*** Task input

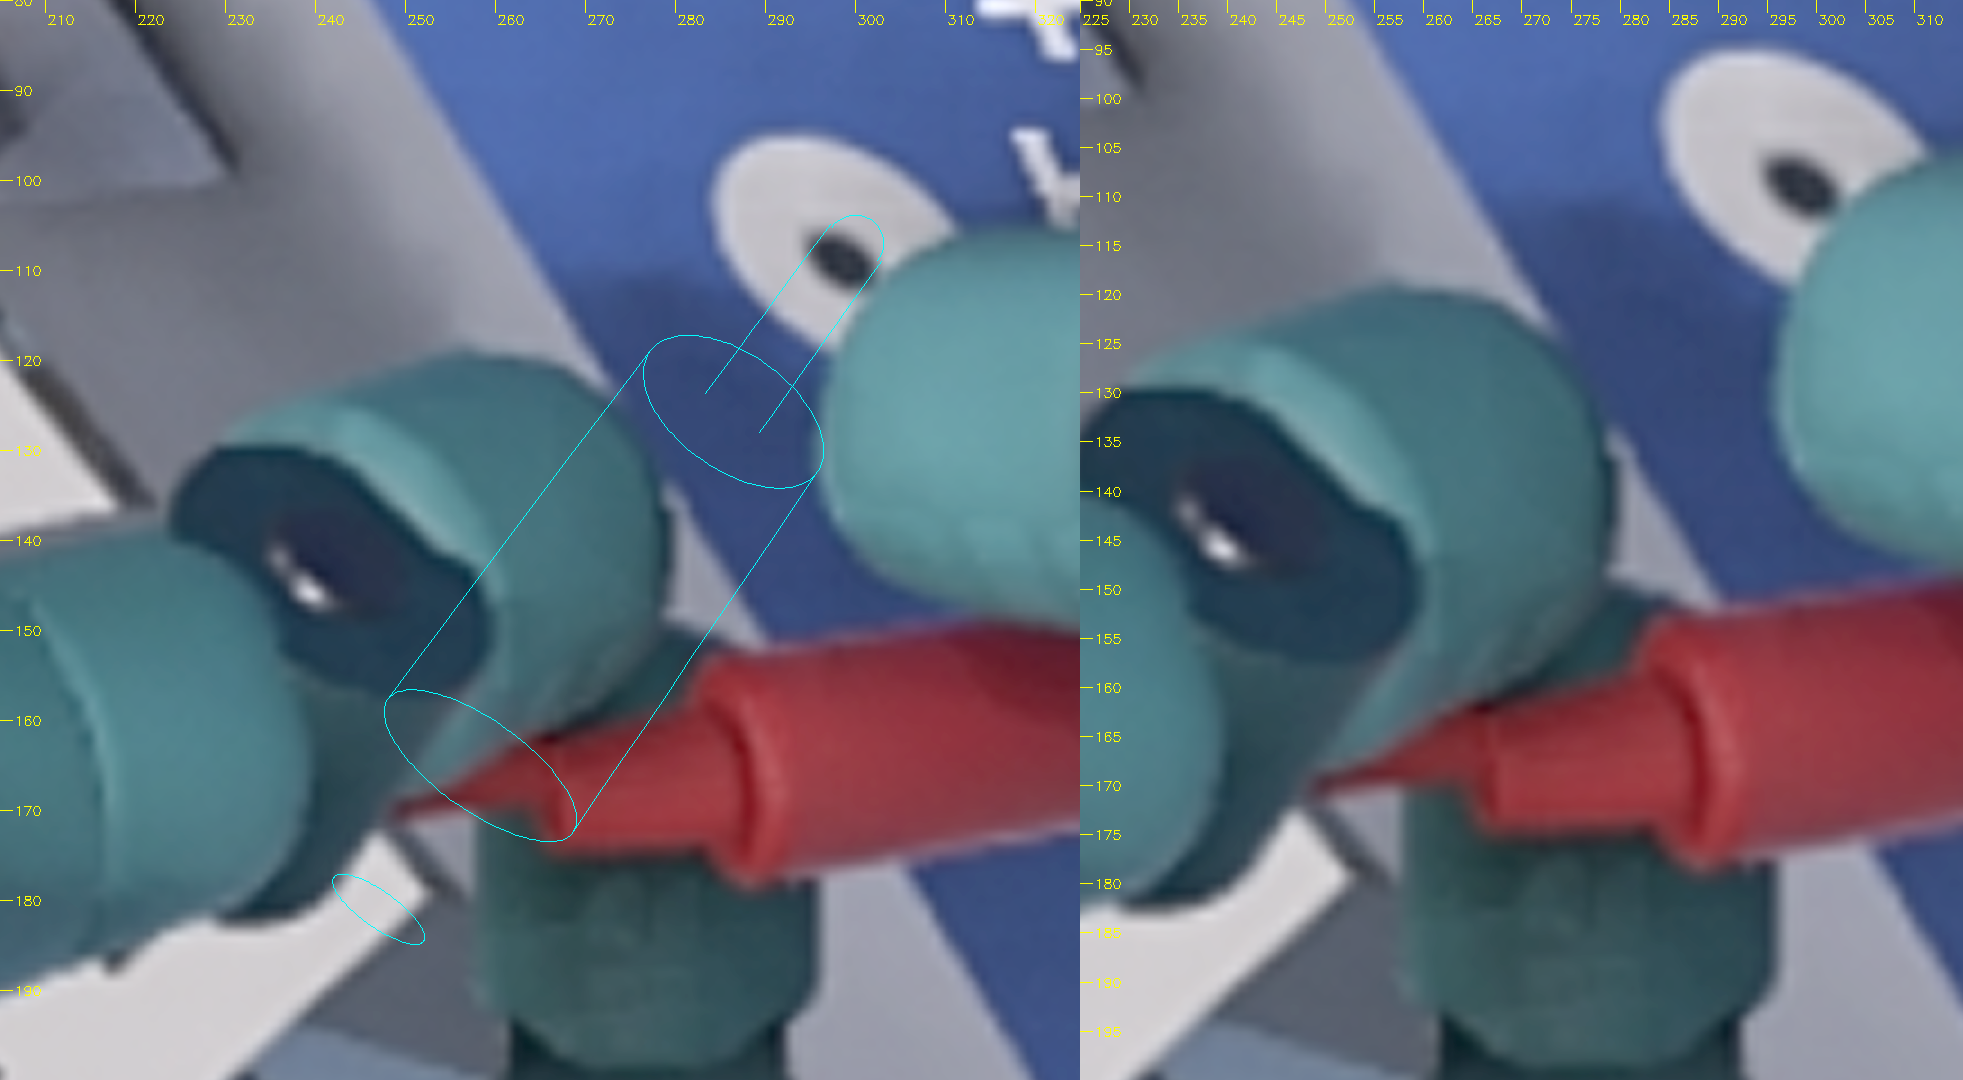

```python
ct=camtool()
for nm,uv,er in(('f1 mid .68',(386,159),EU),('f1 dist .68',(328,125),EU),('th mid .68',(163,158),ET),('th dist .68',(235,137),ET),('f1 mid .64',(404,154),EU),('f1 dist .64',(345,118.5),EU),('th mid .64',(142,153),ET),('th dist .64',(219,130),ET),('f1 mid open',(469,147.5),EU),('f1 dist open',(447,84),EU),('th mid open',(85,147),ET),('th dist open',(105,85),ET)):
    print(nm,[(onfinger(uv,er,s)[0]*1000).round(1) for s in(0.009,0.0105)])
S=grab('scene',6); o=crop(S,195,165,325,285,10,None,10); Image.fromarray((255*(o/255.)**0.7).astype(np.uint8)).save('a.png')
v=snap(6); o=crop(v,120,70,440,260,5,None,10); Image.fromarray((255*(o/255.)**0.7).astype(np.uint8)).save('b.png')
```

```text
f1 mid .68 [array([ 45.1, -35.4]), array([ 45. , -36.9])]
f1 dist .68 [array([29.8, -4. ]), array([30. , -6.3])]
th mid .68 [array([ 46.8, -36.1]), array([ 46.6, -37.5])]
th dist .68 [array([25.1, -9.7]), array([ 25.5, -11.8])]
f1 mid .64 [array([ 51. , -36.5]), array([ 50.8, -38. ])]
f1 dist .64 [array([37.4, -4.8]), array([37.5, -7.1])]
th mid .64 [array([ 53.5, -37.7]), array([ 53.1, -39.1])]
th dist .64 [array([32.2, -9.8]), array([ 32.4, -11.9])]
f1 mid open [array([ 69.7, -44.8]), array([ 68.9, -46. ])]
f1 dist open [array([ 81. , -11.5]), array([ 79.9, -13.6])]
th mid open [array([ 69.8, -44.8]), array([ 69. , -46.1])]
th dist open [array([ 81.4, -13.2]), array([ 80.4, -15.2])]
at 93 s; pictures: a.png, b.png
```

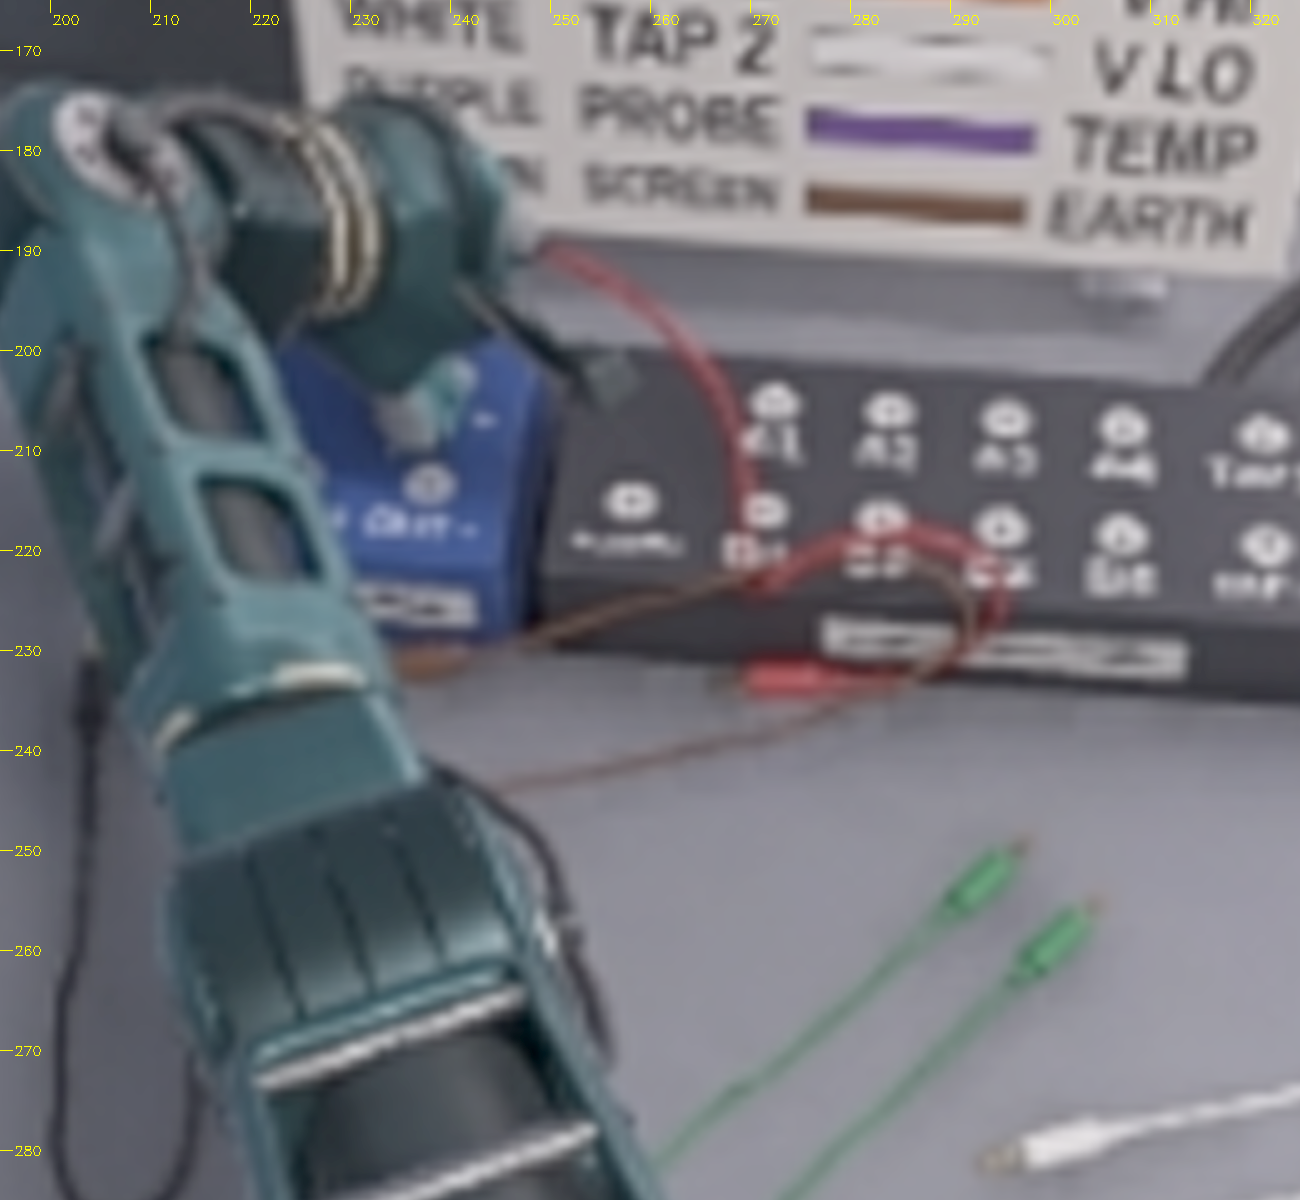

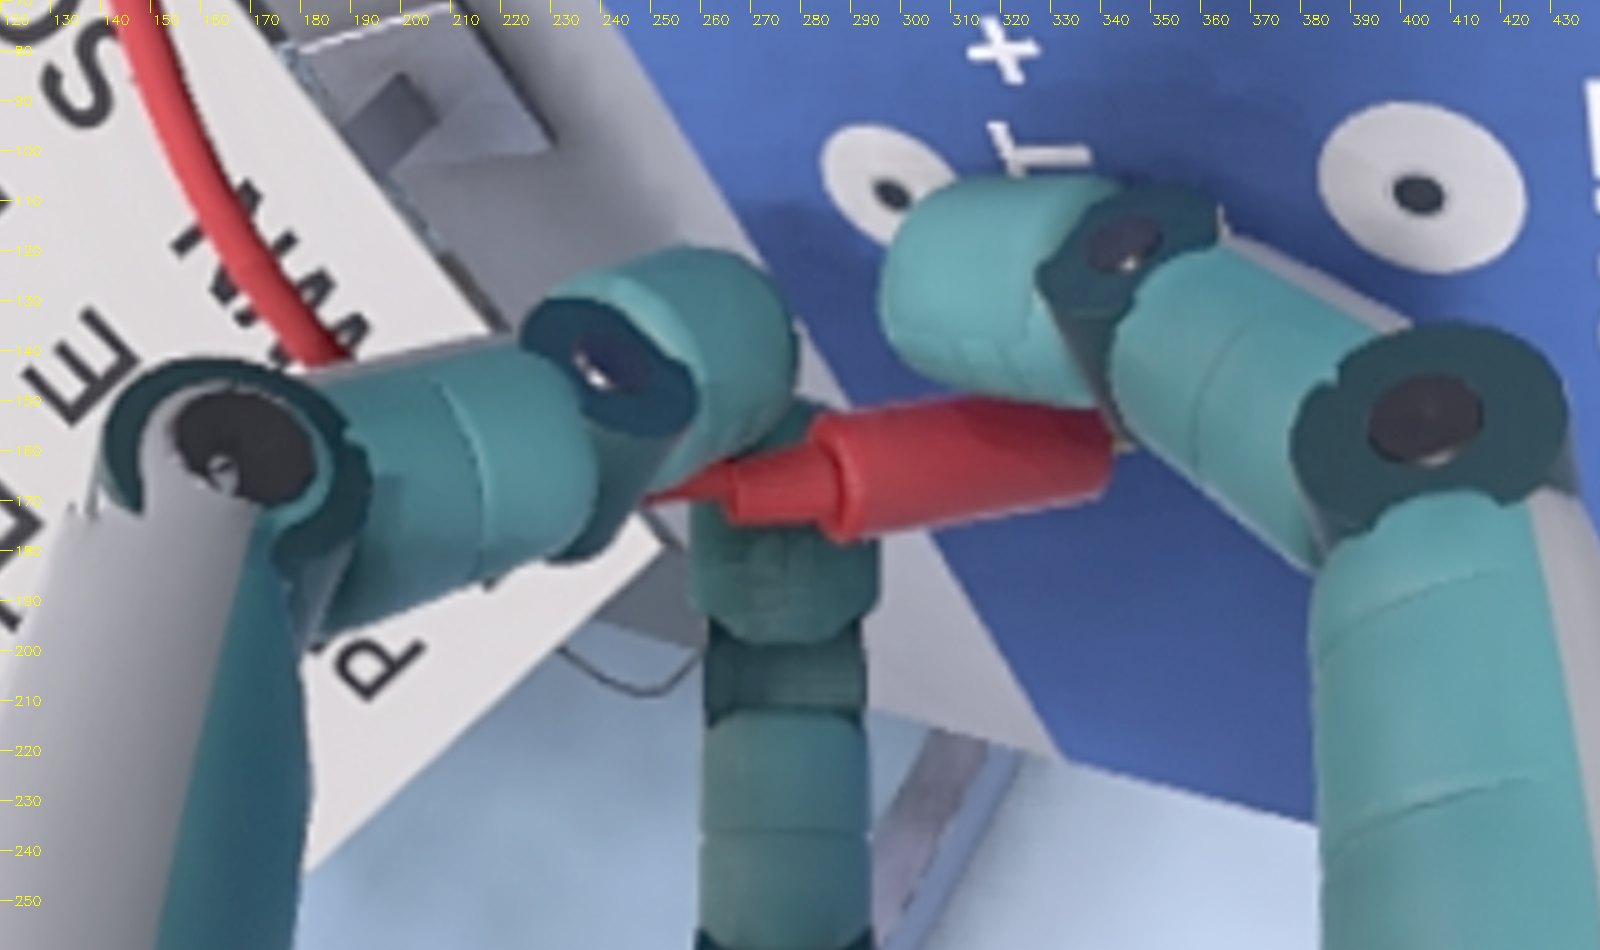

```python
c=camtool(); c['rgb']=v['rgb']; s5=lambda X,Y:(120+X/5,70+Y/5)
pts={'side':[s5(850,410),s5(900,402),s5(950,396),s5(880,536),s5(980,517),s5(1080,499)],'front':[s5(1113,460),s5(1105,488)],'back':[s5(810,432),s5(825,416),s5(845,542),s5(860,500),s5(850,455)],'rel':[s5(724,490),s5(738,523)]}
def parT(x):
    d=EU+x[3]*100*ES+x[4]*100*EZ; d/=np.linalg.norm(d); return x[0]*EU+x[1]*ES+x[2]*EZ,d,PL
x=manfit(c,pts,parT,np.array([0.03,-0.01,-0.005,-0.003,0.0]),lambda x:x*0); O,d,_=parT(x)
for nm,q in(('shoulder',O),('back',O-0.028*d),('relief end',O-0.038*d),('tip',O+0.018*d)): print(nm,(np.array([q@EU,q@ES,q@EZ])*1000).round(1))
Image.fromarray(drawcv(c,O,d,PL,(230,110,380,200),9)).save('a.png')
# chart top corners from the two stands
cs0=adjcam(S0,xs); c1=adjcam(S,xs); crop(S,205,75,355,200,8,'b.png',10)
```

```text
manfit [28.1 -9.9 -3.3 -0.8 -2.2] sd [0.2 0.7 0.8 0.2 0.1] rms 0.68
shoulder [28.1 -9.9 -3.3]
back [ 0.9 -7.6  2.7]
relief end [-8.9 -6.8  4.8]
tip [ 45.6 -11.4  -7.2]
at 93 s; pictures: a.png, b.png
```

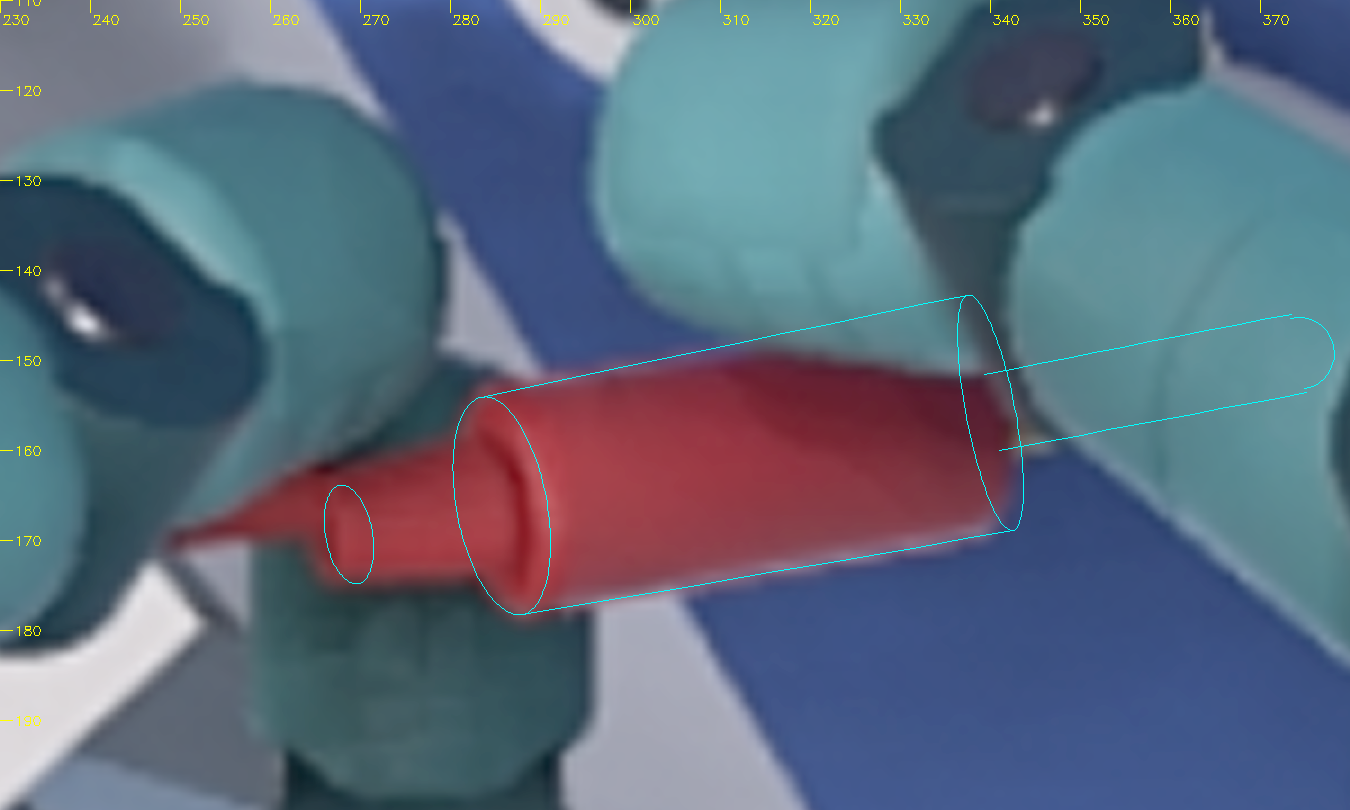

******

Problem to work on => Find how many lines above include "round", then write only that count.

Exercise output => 2